Monday, April 30, 2007

T-Minus 10 Days: Gentlemen, Start Your Panic! (Part 1)



In honor of entering single digits in days until my departure, here are the Top 10 Things I Still Need To Do:

10.) Learn to enjoy Century Eggs: Haven't heard about these? A century egg is a raw egg that is wrapped in clay and lime and oh God, I don't know what else, and buried for a month, and when it comes out it looks like this:


(Credit to Wikipedia for this image)

Just remember: Someone, some time in the past, dug something like this out of the ground and thought "Oh, yeah! That looks GREAT! It looks like the devil himself barfed up the pit of evil from his soul, then wrapped it in lime and clay and buried it for a month! I'm SO getting me some of that!"

9. Get adapters for my electronics: I'm bringing a computer, iPod, various shaving implements, and a few other odds and ends. Now, they are from America, so they run on 120 volt alternating current, while China runs on the pure can-do dynamic energy of 1.3 billion people building what will soon be the world's largest economy. The adapter looks something like this:




8.) Adapt to the traffic:

By 'Adapt' I mean 'Avoid.' And remember, this video is of the drive-thru of a mid-sized McDonalds!


(Credit to wiser2001 for this video)

7.) Take up smoking: Apparently everyone in China smokes. I expect this practice was adopted as a little 'breath freshener' after eating century eggs.

6.) Give Mr. Chen something to eat: My wife and I have been listening to Pimsleur's Mandarin Chinese I audio program (great program, by the way, I highly recommend it), and just lately they've had us repeating a sentence that phonetically sounds something like "Chen Shienshung shien tsai sheung chir ee deeyar dongshee." Translated, it means "Mr. Chen would like to eat something now."

I just wish the lazy jerk would order his own darn food so I don't have to try to decipher that sentence again.

Numbers 5 through 1 coming soon!

Wednesday, April 25, 2007

How much will you give me...



...if I show up for my first day at work in Beijing wearing this?



"This is the traditional dress of my people. And now the formal ceremony of thanks: Please raise your Big Gulp of Diet Mountain Dew and your Twinkie..."

Tuesday, April 24, 2007

Chinese for Dumb Dumb Stupidheads



That's the book I need. I've been using Chinese for Dummies and found it to be quite advanced.

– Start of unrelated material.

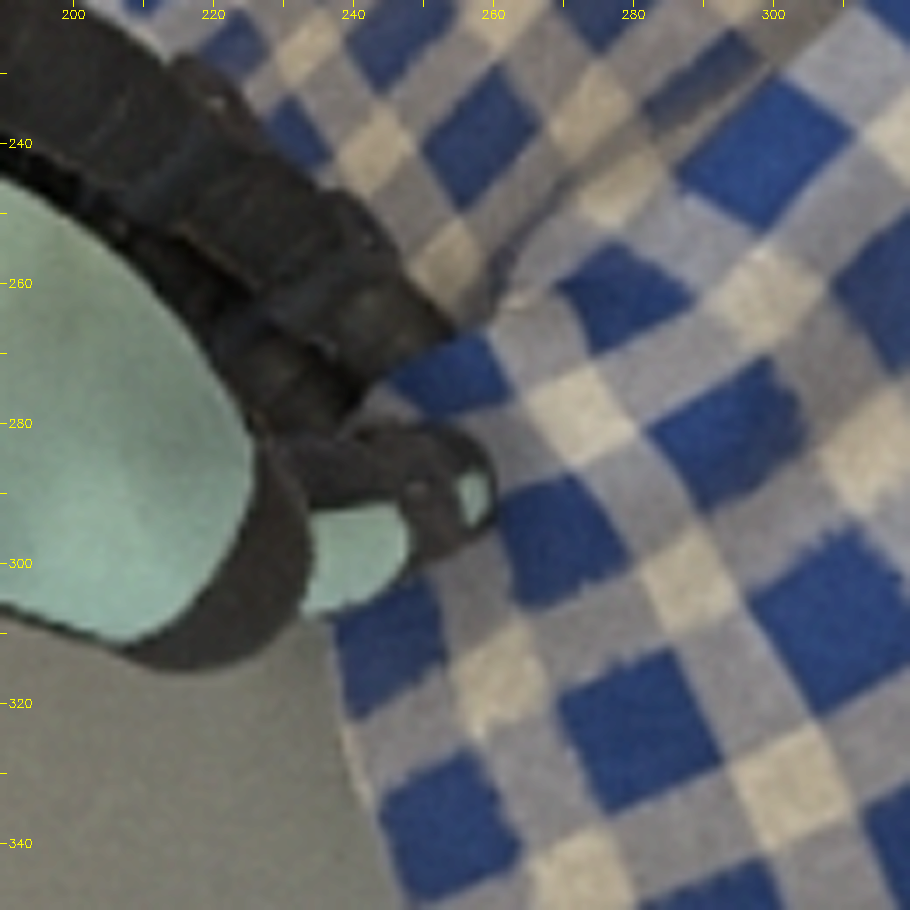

The author says things like "It's so easy! There's no need to conjugate verbs for tense or gender! Instead, you merely have to listen for contextual clues as to when things happened or add a particulate that indicates the sentence is a present perfect, and that the action indicated started at some indeterminate time in the past and is ongoing! What could be simpler?"

Then there are the tones. Four of them in Mandarin, to be exact. Except that there's also a neutral tone. So five. Five tones. And I swear that's it. But don't worry about it. Just let it come naturally. Just know that if your voice drops while you're saying a syllable instead of rising, you may be saying a completely different word.

An overview of the four tones:

1st TONE: High and level, like you're singing a note above your normal range
2nd TONE: Rising, as if you're asking a question
3rd TONE: Falling then rising, like you're Mr. Drysdale and you don't believe something
4th TONE: You must belch and try to swallow your tongue while saying this
NEUTRAL: A sound a thousand times more beautiful than the most beautiful sound you can imagine, but if you don't pronounce it JUST RIGHT it turns whatever you were saying into an unspeakable insult

Here is how the four tones impact the meaning of the syllable 'da.'



At least, this is what I've been able to gather from repeated viewings of "Crouching Tiger, Hidden Dragon."

So as you can see, once you have the basics, it's just a matter of learning thousands of unfamiliar sounds and stringing them together into unintelligible sentences. Which is why, about 15 minutes after I land in Beijing, an angry mob will set me on fire.

Friday, April 13, 2007

Me in China: An Artistic Rendering



I am a big man.

Not in the sense of important, or generous, but literally. I am 6 feet 4 inches, 220 pounds of pure buttery German-Irish goodness.

In Minnesota, I'm just a fairly big guy. In China, I have a feeling I will stand out a bit more.

Adding to this is my full beard. I've been spending time on some Beijing related message boards, and I asked how this would be viewed there. The reply? "In China, only monkeys and foreigners have [facial] hair."

So to help me envision how I'll feel when I'm there, I commissioned an artist's rendering of a typical street scene in Beijing and how I would appear.



Oh yeah. I'll blend right in.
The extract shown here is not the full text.